Екатерина вспоминала об одном, особенно мрачном, путешествии, когда почти две недели она не покидала карету, где сидела вместе с Марией, Петром и своим дядей Августом, утомительным и скучным братом Иоганны, которого императрица назначила управляющим голштинскими поместьями Петра. (Сама Иоганна была выдворена Елизаветой из России в Германию вскоре после свадьбы Екатерины.) В обществе дяди Августа не повеселишься. Низкорослый человек, небрежно одетый, он все время заводил речь о подчинении жен — очевидно, просвещал неопытного Петра. Август плоско шутил и перескакивал с одной темы на другую. Каждый раз, однако, Мария прерывала его, чтобы сказать: «Такая беседа неприятна ее величеству». Или: «Императрица не одобрила бы такие вещи». Поддерживать нормальный разговор в этих условиях было просто невозможно, и Марии с успехом удавалось «распространить по всей нашей стране скуку и уныние», — писала Екатерина.
Когда они останавливались на ночь, дуэнья не слагала с себя полномочия вездесущего цензора. Путешественникам не позволялось сетовать на неудобства проживания в мокрых палатках. День за днем продолжалась эта беспросветная скука. Мария совсем замучила слуг своими придирками и всех восстановила против себя. Екатерина пыталась как можно больше спать — и днем, и вечером. Это позволяло ей хоть на время избегать общества своего надоедливого, вечно недовольного Петра, скучного дяди и вездесущей Марии с похоронной физиономией.

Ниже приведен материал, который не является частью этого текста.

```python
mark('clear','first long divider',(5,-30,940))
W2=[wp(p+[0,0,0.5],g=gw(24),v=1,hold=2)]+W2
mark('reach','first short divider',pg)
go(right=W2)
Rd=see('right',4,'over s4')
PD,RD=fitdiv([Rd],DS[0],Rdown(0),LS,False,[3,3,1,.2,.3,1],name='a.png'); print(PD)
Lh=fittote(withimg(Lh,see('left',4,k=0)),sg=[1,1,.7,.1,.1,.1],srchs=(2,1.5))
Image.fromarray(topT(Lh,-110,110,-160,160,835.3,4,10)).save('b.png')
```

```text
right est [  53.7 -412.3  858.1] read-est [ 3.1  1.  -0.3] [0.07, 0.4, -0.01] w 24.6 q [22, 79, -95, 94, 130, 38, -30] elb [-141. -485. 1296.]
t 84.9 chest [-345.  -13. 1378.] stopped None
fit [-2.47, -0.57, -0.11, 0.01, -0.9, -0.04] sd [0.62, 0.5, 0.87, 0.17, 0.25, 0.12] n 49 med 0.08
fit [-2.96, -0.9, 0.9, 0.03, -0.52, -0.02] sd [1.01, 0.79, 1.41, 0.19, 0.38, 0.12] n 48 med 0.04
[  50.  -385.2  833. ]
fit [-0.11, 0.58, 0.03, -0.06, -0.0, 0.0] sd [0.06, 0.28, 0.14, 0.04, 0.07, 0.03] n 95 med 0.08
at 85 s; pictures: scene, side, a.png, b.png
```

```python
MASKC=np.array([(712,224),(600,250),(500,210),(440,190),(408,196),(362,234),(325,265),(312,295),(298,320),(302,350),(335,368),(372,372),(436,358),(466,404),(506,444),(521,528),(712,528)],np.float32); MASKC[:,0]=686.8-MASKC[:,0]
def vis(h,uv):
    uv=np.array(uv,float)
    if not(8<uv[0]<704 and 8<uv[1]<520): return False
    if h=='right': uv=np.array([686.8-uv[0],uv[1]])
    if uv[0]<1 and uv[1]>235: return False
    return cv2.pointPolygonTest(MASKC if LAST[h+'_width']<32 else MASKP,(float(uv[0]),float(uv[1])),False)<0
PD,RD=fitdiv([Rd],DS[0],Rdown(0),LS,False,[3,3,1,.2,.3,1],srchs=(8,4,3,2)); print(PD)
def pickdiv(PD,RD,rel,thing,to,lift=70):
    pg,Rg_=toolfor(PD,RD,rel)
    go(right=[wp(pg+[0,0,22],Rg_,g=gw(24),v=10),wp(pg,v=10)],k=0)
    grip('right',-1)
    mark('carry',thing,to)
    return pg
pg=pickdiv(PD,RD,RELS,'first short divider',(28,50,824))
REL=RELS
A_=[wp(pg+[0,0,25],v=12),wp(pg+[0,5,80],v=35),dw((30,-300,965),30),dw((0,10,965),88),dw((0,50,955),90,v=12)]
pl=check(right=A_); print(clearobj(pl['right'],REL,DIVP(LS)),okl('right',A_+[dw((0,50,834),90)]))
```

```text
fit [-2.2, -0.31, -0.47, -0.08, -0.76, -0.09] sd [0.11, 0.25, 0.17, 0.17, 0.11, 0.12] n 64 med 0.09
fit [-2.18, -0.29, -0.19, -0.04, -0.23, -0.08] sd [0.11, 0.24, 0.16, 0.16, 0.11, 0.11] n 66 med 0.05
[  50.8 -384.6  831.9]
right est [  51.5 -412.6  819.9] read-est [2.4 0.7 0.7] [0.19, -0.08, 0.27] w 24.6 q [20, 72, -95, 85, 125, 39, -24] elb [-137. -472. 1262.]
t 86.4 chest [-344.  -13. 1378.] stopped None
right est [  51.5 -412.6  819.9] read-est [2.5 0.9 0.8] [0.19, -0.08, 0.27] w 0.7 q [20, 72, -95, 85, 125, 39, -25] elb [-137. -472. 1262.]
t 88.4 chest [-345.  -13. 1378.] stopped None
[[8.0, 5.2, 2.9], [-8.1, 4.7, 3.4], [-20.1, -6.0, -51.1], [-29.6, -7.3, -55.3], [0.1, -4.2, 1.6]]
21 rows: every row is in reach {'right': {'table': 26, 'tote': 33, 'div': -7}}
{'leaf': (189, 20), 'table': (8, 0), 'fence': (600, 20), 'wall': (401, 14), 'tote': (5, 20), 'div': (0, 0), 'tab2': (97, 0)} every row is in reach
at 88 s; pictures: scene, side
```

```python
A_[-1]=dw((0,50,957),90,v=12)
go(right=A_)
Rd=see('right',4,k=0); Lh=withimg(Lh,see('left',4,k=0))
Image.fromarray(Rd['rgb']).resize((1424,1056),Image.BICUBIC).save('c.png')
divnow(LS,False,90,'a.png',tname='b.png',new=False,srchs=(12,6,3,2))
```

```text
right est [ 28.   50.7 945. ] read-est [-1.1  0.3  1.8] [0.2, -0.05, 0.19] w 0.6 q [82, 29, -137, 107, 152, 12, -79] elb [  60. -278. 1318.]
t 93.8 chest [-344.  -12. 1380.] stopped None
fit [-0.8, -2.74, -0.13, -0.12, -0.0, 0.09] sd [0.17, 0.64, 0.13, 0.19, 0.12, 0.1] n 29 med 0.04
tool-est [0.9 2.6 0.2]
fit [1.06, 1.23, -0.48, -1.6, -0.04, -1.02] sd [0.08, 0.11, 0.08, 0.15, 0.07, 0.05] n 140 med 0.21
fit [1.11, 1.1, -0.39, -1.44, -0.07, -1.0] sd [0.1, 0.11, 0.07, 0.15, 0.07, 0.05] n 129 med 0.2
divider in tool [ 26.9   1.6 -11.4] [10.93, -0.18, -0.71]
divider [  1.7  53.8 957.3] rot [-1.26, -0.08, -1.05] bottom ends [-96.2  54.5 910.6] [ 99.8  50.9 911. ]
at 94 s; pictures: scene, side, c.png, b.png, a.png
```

Прибыв на место и поселившись в загородном доме, все они нашли для себя занятия по душе, и мрачное бытие несколько прояснилось. Князь и княгиня Репнины при каждом удобном случае уводили Екатерину от мадам Чоглоковой к другой, более приятной компании, где в числе прочих были графиня Шувалова и мадам Измайлова, самые добрые и участливые из всех фрейлин государыни. Мария же увлекалась карточными играми, которые продолжались с утра до вечера. В тот сезон двор охватила «сумасшедшая горячка», повальное увлечение азартными играми, вспоминала Екатерина, и Мария стала страстной картежницей и очень злилась, когда проигрывала. Карты поглощали все ее время, и надзор за Екатериной ослабевал, но даже и тогда великая княгиня не осмеливалась исчезать из поля зрения своей дуэньи.